Salt Making & The Domesday Book

Salt making continued in post Roman Cheshire, at first through a period of Welsh control and then as part of the Anglo-Saxon Mercia. The same pattern of trade will have continued and later this attracted Viking influence from the North. The first documentary account of Anglo-Saxon salt making in Cheshire is found in the Domesday Book of 1086.

In 1086 the salt industry at the Cheshire “Wiches” was slowly recovering from the laying waste by William after the rebellion of 1070. However, the task of the Domesday commissioners was to assess potential worth and they made use of what could have been an existing documentary record of the fiscal control of salt making and distribution “in the time of King Edward”. This describes what must have been a long established industry developed during several centuries of Anglo-Saxon rule and could have retained elements of Roman control. There was little if any change in the technology during this period.

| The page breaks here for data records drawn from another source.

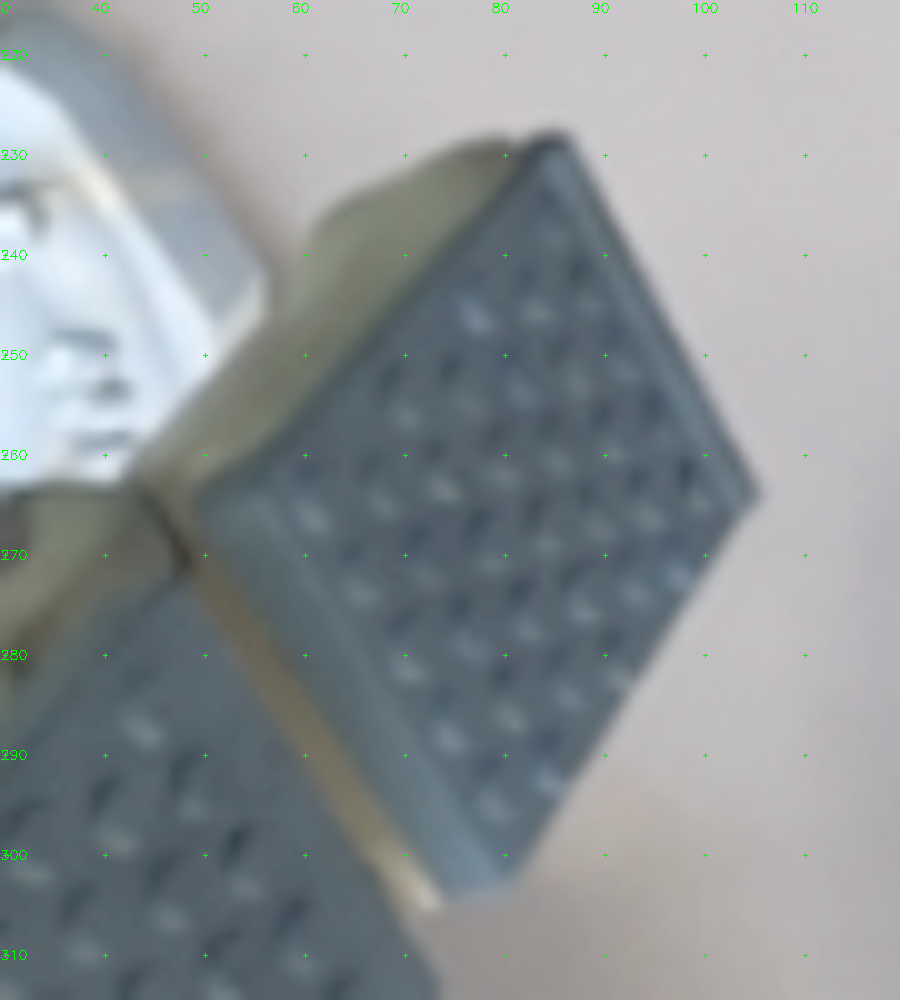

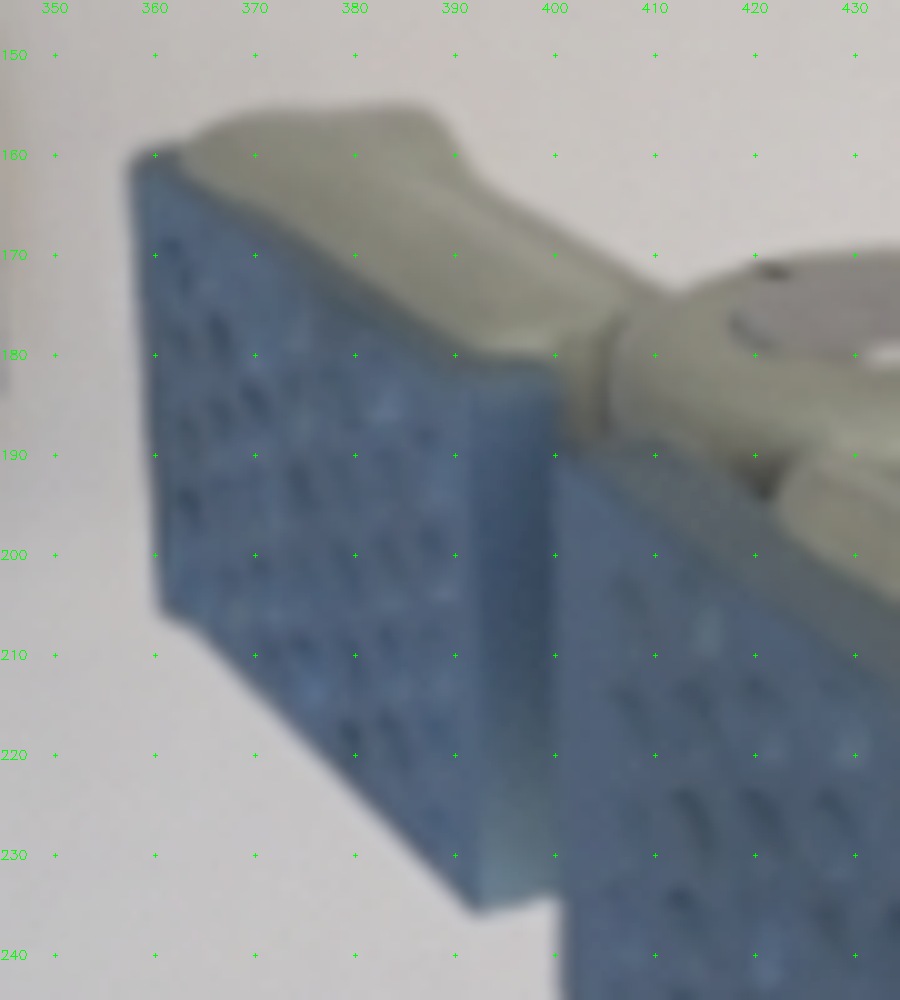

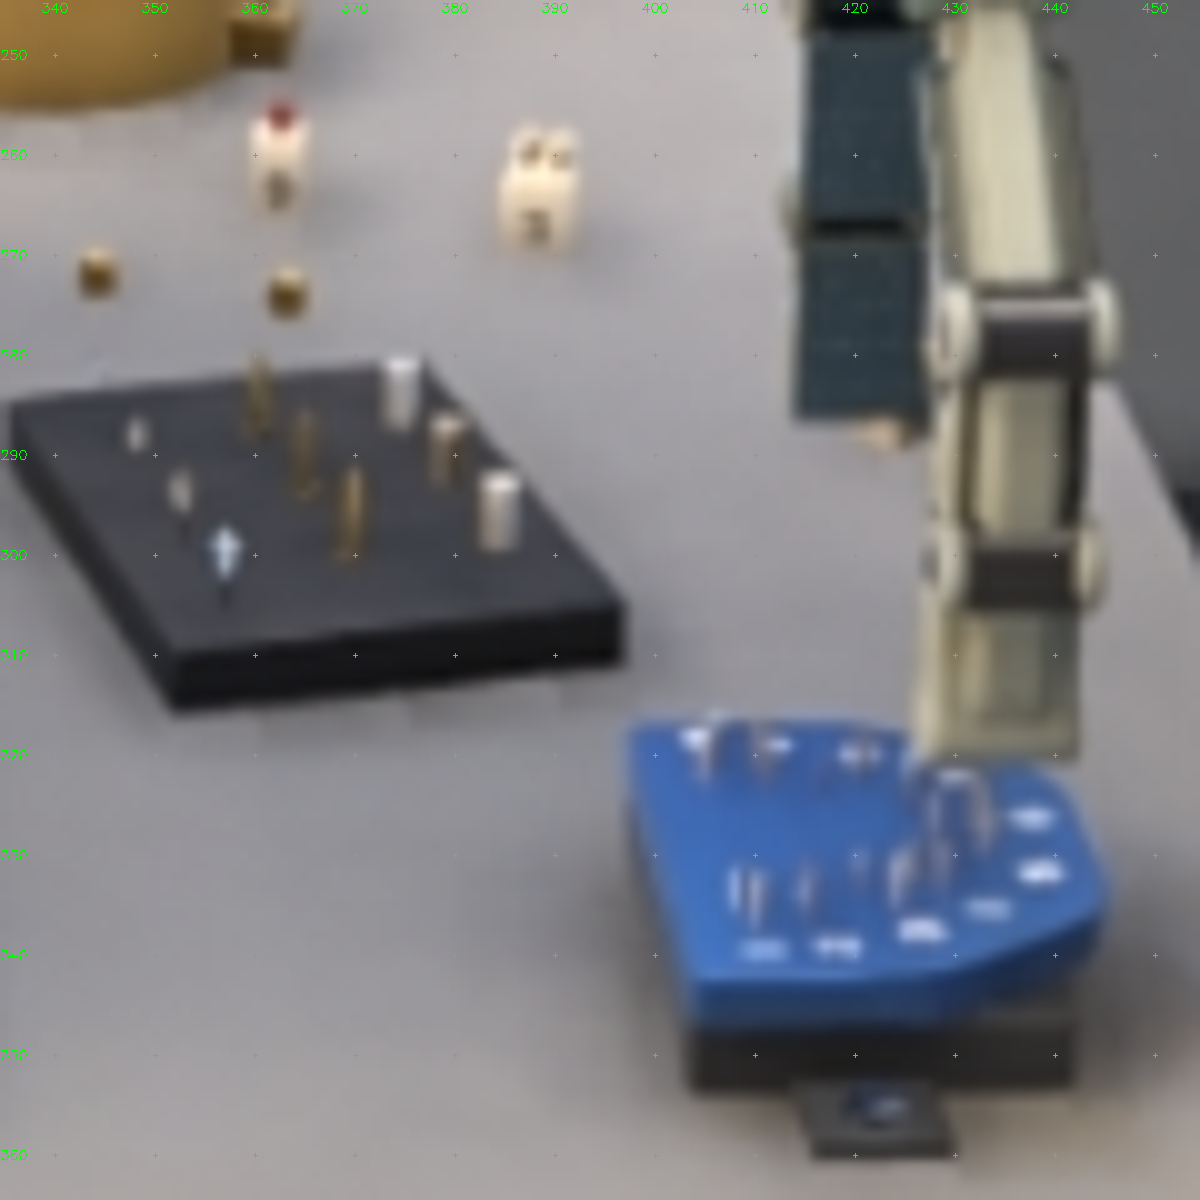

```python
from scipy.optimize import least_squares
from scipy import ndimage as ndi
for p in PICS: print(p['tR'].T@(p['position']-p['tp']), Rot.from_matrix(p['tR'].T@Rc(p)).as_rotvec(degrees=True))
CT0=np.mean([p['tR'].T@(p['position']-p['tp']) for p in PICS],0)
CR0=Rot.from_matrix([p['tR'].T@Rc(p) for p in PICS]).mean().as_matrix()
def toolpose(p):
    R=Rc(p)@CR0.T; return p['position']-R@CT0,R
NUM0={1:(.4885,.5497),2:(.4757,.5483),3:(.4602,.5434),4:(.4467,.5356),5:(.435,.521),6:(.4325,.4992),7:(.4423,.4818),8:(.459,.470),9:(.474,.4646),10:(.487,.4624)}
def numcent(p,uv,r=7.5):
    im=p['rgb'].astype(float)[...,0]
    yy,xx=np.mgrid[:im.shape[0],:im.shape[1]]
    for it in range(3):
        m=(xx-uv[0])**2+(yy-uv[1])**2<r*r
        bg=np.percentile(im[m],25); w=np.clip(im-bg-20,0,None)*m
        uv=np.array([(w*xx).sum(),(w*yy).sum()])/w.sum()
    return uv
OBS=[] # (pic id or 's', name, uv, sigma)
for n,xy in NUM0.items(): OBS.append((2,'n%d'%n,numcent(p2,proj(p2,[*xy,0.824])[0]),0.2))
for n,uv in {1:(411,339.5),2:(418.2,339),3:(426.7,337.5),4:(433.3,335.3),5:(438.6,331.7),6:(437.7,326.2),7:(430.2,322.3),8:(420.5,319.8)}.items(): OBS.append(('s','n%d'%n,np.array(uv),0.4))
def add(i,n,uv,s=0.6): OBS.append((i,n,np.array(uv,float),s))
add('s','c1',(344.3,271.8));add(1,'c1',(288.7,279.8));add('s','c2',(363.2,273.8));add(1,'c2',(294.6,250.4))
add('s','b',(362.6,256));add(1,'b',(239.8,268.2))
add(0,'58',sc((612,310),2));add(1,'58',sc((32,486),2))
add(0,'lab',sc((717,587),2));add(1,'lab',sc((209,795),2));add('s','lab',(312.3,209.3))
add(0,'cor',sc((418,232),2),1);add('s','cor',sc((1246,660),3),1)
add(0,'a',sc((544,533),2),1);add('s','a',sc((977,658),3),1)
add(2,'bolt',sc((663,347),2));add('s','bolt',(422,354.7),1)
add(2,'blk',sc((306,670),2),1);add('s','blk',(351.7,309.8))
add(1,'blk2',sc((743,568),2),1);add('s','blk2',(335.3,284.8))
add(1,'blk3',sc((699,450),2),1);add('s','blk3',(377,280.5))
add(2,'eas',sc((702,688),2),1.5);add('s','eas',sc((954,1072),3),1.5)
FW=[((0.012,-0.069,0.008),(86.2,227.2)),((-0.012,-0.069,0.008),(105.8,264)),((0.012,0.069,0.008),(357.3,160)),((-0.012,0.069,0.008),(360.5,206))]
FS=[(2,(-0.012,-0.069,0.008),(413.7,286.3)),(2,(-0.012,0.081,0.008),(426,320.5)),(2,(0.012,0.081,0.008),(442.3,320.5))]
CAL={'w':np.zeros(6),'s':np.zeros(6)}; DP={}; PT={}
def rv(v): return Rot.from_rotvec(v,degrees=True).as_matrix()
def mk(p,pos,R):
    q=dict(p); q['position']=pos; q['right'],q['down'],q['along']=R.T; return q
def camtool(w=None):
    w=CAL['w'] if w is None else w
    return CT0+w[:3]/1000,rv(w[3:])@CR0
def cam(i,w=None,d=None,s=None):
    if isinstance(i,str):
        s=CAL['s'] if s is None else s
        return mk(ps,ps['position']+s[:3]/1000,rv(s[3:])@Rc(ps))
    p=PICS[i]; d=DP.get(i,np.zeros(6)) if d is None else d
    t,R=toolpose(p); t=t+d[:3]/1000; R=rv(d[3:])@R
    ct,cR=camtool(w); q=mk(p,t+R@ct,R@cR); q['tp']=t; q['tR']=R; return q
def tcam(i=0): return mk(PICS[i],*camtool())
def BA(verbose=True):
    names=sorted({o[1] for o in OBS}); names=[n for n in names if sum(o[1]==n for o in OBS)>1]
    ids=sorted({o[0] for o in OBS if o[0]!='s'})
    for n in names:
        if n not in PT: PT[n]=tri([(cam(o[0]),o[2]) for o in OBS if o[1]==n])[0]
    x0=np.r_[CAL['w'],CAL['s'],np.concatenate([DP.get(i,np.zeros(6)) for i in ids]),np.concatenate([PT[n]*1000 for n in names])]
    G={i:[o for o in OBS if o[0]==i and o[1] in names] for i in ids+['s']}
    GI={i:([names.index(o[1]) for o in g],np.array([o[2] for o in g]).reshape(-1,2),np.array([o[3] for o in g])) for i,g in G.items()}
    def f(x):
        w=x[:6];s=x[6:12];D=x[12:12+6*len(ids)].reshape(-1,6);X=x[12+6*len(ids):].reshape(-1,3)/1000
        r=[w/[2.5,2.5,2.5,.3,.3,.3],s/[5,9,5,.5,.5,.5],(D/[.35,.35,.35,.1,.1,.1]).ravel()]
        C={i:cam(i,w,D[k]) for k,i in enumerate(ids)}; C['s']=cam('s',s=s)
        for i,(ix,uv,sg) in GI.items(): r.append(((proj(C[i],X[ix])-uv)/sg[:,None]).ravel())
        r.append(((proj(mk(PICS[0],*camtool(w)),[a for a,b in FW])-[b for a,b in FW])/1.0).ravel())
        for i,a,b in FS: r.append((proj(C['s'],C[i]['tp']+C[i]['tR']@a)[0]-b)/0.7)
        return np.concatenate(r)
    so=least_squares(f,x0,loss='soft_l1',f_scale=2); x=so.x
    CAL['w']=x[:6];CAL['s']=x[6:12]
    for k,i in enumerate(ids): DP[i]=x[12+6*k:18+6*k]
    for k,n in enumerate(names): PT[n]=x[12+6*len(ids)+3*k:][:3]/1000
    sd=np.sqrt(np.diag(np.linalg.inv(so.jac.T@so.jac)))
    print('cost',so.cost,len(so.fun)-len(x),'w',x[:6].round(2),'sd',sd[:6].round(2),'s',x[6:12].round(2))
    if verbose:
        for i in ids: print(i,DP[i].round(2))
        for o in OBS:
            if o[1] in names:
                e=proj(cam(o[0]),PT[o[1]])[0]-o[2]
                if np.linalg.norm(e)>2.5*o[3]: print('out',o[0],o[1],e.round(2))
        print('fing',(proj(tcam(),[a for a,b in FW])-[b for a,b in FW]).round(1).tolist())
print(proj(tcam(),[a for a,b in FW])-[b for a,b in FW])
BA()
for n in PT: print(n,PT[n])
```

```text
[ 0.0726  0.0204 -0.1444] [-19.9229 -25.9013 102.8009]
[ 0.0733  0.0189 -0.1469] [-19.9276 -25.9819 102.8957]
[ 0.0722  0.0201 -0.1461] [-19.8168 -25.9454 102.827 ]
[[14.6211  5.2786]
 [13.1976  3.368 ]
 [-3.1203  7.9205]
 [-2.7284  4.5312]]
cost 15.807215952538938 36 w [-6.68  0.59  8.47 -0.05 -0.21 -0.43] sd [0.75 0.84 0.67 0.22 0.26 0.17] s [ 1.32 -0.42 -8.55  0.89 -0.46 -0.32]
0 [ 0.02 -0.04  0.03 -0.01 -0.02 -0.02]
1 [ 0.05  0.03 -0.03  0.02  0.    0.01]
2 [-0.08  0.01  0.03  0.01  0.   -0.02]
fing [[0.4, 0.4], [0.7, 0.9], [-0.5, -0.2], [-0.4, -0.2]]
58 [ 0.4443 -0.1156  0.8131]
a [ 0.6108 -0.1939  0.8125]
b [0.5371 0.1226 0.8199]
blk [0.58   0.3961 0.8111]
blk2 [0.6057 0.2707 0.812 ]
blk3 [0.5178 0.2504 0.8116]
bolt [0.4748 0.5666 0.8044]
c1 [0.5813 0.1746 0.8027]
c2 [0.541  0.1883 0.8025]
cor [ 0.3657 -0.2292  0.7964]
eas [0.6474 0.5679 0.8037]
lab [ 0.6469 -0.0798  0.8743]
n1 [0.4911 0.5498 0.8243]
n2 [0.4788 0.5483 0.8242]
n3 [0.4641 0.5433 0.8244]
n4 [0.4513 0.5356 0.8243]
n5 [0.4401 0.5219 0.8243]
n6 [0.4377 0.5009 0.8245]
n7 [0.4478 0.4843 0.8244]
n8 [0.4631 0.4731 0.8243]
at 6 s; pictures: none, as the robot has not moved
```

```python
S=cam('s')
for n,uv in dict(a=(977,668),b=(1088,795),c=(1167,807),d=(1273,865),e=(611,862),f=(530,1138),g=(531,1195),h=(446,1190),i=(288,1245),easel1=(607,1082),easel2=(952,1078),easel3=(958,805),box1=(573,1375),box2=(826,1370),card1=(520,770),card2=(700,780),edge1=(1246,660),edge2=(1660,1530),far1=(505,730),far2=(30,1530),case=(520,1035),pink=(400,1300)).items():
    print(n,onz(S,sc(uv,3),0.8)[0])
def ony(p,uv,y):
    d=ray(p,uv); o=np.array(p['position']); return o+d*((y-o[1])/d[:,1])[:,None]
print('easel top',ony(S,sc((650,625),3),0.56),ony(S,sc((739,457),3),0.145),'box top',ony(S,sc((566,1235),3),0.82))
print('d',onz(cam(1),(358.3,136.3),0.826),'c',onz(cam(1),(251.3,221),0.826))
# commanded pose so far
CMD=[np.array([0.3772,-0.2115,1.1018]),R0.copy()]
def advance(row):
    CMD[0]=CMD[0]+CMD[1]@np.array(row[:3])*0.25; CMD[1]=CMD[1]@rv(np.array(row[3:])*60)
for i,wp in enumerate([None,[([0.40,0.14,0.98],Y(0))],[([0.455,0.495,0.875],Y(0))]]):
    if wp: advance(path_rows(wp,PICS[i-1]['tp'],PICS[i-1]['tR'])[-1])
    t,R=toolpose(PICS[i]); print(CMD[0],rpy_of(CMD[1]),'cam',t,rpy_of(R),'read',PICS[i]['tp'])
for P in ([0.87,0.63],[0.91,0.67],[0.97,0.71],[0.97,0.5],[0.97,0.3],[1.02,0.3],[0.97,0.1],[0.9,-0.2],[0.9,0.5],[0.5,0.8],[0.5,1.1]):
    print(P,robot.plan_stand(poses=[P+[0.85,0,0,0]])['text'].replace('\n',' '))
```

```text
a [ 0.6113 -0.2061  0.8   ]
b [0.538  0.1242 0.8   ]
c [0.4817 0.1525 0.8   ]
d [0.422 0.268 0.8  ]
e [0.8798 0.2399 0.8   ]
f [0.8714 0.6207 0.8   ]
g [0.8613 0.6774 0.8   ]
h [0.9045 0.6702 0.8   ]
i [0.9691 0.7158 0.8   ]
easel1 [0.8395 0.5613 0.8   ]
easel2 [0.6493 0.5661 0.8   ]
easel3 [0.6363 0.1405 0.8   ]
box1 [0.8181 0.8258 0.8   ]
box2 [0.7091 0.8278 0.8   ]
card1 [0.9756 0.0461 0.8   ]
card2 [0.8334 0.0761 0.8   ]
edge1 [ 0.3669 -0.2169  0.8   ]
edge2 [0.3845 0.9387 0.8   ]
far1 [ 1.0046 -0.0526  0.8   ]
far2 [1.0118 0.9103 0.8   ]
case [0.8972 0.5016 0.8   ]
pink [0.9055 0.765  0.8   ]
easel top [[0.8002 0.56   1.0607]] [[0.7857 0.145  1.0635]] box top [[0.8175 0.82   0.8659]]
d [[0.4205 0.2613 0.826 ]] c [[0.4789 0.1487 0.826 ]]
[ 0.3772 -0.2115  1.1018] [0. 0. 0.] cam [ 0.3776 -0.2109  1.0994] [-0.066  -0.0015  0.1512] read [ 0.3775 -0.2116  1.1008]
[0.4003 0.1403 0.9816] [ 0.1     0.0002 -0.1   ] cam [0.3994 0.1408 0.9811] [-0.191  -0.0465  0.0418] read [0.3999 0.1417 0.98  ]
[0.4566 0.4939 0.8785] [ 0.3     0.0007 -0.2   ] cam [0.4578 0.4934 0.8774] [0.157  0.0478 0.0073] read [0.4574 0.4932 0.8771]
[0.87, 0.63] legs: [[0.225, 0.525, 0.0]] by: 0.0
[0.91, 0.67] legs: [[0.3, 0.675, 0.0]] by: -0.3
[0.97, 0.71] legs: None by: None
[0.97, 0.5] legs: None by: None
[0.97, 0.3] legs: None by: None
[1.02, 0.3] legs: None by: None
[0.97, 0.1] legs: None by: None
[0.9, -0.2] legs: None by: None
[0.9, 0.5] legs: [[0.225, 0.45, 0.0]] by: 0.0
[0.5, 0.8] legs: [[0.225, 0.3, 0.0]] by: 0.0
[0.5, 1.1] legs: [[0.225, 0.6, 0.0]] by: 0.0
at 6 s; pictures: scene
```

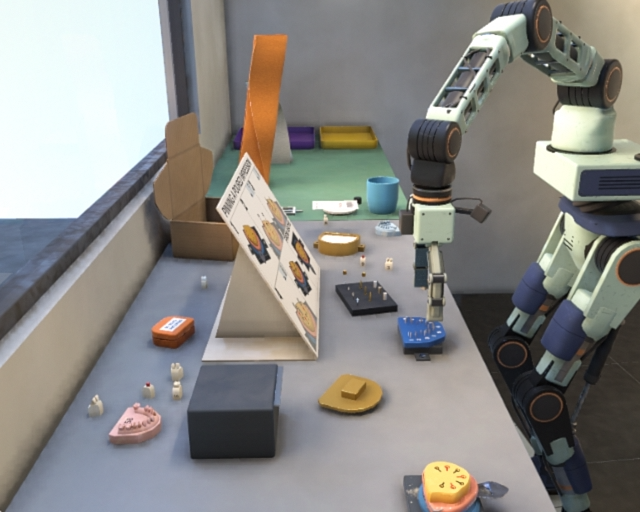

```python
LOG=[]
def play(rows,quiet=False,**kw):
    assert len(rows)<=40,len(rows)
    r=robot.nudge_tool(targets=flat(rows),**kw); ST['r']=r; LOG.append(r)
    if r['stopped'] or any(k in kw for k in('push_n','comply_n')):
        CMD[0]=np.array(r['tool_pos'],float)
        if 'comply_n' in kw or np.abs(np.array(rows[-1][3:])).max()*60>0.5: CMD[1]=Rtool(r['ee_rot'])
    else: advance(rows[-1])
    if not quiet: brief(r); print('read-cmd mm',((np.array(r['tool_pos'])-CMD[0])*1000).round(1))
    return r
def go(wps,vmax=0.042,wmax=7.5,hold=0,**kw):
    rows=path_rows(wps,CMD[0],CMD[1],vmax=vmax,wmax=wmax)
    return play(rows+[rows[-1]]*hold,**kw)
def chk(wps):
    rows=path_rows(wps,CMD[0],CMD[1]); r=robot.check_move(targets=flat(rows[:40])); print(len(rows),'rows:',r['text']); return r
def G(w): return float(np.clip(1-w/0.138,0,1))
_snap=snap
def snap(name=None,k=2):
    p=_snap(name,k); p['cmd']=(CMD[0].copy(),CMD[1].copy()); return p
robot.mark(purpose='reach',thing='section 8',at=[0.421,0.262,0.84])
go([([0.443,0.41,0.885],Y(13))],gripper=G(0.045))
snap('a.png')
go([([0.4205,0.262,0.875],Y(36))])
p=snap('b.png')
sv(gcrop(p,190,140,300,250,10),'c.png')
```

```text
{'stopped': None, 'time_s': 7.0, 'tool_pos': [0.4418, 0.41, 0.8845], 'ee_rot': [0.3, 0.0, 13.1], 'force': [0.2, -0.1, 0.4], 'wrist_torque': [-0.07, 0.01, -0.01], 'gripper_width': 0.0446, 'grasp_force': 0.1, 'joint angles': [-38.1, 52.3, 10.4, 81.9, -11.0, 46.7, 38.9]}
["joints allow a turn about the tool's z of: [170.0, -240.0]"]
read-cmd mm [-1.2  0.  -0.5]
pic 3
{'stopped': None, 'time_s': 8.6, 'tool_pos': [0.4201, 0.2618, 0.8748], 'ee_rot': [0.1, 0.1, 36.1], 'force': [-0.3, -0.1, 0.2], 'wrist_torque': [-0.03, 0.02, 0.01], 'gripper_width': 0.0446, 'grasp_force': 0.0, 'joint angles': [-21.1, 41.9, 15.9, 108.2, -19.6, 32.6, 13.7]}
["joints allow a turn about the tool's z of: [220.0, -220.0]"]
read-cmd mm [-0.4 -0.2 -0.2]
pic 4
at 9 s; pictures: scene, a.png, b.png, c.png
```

Domesday also reveals one other secret of Anglo Saxon saltmaking. We learn that there was a salthouse in the manor of Burwardestone, now lost, but thought to be the manor of Iscoyd in Maelor Saiseg, the detached part of Wales. In 1086 it was held by Robert Fitzhugh but was claimed by the Bishop and according to the 1094 Foundation Charter of St Werbergs, Robert gave back the saltworks to the Abbey and it was then known as Fulwich —a fourth Cheshire “wich”.

At Droitwich the Commissioners produced a conventional entry in the Worcester Domesday. The town and its salt making had not been “laid waste” and had presumably continued unchanged since before 1066.

Coastal Salt Making

Domesday also records those manors which owned coastal salt making sites (salinae or salterns) along the coast between Lincolnshire and Cornwall. Quoted estimates of the number of such manors are between about 300 and 1195 but, whatever the number, it was considerable.

The main concentrations were in the Lincolnshire- East Anglian fenlands and along the South coast.

Coastal salt-making in England took what advantage it could of solar evaporation and tended to be seasonal. But the final stage to give dry salt always involved evaporating the brine over a fire, at first in ceramic vessels and later in lead pans.

As a result of Fenland drainage many of these sites are now several miles inland and have been the subject of extensive archaeology.